2. Avverso la sentenza di appello, nell’interesse dell’imputato ha proposto ricorso il suo difensore, deducendo due motivi, di seguito enunciati nei limiti strettamente necessari per la motivazione ai sensi dell’art. 173, comma 1, disp. att. cod. proc. pen.

3. Con un primo motivo si deduce violazione dell’art. 260 d.lgs. 152/2006 per essere stata ritenuta la abusiva gestione dei rifiuti benché il Benedetti fosse titolare delle autorizzazioni al trasporto dei rifiuti speciali, essendo iscritto dal 2009 all’Albo dei Gestori Ambientali.

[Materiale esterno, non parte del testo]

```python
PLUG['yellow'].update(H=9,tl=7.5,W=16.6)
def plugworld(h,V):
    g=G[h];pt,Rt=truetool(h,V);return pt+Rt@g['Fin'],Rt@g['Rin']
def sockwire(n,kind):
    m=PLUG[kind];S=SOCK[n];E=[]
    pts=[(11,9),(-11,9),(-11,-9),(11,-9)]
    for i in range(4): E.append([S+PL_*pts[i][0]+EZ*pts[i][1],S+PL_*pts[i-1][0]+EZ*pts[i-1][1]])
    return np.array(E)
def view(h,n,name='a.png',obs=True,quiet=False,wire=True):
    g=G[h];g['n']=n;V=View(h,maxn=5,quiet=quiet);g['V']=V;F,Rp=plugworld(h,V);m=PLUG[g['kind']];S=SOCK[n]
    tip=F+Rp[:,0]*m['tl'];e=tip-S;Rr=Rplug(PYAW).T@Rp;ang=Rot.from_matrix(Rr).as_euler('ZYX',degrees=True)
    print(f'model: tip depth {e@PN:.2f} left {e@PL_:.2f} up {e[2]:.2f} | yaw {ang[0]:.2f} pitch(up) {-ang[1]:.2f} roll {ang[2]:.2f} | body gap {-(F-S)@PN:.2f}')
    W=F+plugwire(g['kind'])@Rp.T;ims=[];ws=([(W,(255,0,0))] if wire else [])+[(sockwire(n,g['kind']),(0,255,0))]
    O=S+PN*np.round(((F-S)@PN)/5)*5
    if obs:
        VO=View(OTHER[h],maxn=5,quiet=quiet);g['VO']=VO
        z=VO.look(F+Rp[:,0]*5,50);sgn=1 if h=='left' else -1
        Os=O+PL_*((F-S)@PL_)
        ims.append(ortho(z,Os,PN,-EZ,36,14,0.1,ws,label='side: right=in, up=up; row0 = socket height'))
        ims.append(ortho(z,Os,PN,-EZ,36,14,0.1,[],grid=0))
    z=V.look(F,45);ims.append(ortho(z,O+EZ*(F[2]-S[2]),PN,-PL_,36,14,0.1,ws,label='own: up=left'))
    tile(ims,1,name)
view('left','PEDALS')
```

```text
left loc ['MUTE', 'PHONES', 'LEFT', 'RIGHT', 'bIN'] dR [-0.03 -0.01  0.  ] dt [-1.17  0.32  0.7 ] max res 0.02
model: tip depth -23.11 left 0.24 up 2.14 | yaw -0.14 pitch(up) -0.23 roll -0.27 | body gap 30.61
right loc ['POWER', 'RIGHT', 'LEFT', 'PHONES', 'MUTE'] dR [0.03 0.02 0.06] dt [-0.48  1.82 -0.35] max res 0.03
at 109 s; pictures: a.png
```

Secondo il ricorrente, il reato in esame potrebbe dirsi integrato soltanto laddove le autorizzazioni manchino del tutto, ovvero quando l’attività di fatto posta in essere non corrisponda all’autorizzazione posseduta dall’agente. Allorquando – come nel caso di specie – esista invece un’autorizzazione al trasporto dei rifiuti speciali e la condotta consista effettivamente in un trasporto di quel tipo da un soggetto autorizzato allo smaltimento ad altro comunque autorizzato al recupero (qual era la L.M. Trading), l’eventuale violazione della normativa che disciplina le modalità di svolgimento dell’attività, nella specie quanto alla tenuta dei formulari ed alla tracciabilità dei rifiuti, non sarebbe qualificabile come gestione abusiva ai sensi dell’art. 260 d.lgs. 152/2006, ma rientrerebbe nell’illecito amministrativo di cui all’art. 258 del medesimo codice dell’ambiente.
 
4. Con un secondo motivo si deduce la violazione degli artt. 259 e 260 d.lgs. 152/2006 per essere stata disposta la confisca dei mezzi di trasporto benché la disposizione oggi contenuta nell’art. 260, comma 4-bis, d.lgs. 152/2006 – la quale prevede che sia «sempre ordinata la confisca delle cose che servirono a commettere il reato o che costituiscono il prodotto o il profitto del reato», salvo che appartengano a persone al medesimo estranee – sia stata introdotta solo successivamente alla commissione dei fatti in esame, ad opera dell’art. 1, comma 3, legge 22 maggio 2015, n. 68. Prima dell’approvazione di tale norma – osserva il ricorrente – non poteva dirsi consentita la confisca dei mezzi di trasporto utilizzati per la condotta di abusiva gestione di rifiuti, non essendo neppure applicabile il disposto di cui all’art. 259, comma 2, d.lgs. 152/2006, come erroneamente ritenuto dalla corte territoriale, non rientrando la condotta in esame in quelle punite ai sensi degli artt. 256, 258 e 259, comma 1, del codice dell’ambiente, alle quali soltanto la norma erroneamente applicata si riferisce. Si osserva, da ultimo, che la confisca non potrebbe neppure fondarsi sulla generale previsione di cui all’art. 240 c.p., non trattandosi di mezzi aventi natura o funzione intrinsecamente illeciti.
 

CONSIDERATO IN DIRITTO
    
1. Il ricorso  è infondato e dev’essere rigettato con condanna del ricorrente al pagamento delle spese del procedimento.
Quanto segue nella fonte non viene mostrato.